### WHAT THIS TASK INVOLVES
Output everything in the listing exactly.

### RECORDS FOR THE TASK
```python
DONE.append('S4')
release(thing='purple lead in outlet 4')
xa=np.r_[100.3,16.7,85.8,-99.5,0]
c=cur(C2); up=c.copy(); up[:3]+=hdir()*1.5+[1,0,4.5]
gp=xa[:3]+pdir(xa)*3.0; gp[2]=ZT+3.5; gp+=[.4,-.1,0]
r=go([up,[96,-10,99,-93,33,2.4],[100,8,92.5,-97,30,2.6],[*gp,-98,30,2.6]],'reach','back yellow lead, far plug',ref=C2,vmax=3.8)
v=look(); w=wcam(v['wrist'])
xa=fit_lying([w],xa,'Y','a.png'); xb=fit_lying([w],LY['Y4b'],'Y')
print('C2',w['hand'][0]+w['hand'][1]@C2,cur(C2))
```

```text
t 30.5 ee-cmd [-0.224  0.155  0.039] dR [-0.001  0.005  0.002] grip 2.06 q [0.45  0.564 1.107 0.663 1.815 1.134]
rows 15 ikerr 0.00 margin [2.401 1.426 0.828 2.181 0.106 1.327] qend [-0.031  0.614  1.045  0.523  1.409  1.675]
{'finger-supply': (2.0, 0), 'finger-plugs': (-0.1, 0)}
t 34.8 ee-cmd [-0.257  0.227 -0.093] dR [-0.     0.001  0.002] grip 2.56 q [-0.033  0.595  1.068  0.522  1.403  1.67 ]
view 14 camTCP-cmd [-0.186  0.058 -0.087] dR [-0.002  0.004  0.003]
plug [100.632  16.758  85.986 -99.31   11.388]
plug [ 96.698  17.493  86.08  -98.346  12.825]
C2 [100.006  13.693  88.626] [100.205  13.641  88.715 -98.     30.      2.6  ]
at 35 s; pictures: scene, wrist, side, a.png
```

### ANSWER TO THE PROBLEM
```python
DONE.append('S4')
release(thing='purple lead in outlet 4')
xa=np.r_[100.3,16.7,85.8,-99.5,0]
c=cur(C2); up=c.copy(); up[:3]+=hdir()*1.5+[1,0,4.5]
gp=xa[:3]+pdir(xa)*3.0; gp[2]=ZT+3.5; gp+=[.4,-.1,0]
r=go([up,[96,-10,99,-93,33,2.4],[100,8,92.5,-97,30,2.6],[*gp,-98,30,2.6]],'reach','back yellow lead, far plug',ref=C2,vmax=3.8)
v=look(); w=wcam(v['wrist'])
xa=fit_lying([w],xa,'Y','a.png'); xb=fit_lying([w],LY['Y4b'],'Y')
print('C2',w['hand'][0]+w['hand'][1]@C2,cur(C2))
```

```text
t 30.5 ee-cmd [-0.224  0.155  0.039] dR [-0.001  0.005  0.002] grip 2.06 q [0.45  0.564 1.107 0.663 1.815 1.134]
rows 15 ikerr 0.00 margin [2.401 1.426 0.828 2.181 0.106 1.327] qend [-0.031  0.614  1.045  0.523  1.409  1.675]
{'finger-supply': (2.0, 0), 'finger-plugs': (-0.1, 0)}
t 34.8 ee-cmd [-0.257  0.227 -0.093] dR [-0.     0.001  0.002] grip 2.56 q [-0.033  0.595  1.068  0.522  1.403  1.67 ]
view 14 camTCP-cmd [-0.186  0.058 -0.087] dR [-0.002  0.004  0.003]
plug [100.632  16.758  85.986 -99.31   11.388]
plug [ 96.698  17.493  86.08  -98.346  12.825]
C2 [100.006  13.693  88.626] [100.205  13.641  88.715 -98.     30.      2.6  ]
at 35 s; pictures: scene, wrist, side, a.png
```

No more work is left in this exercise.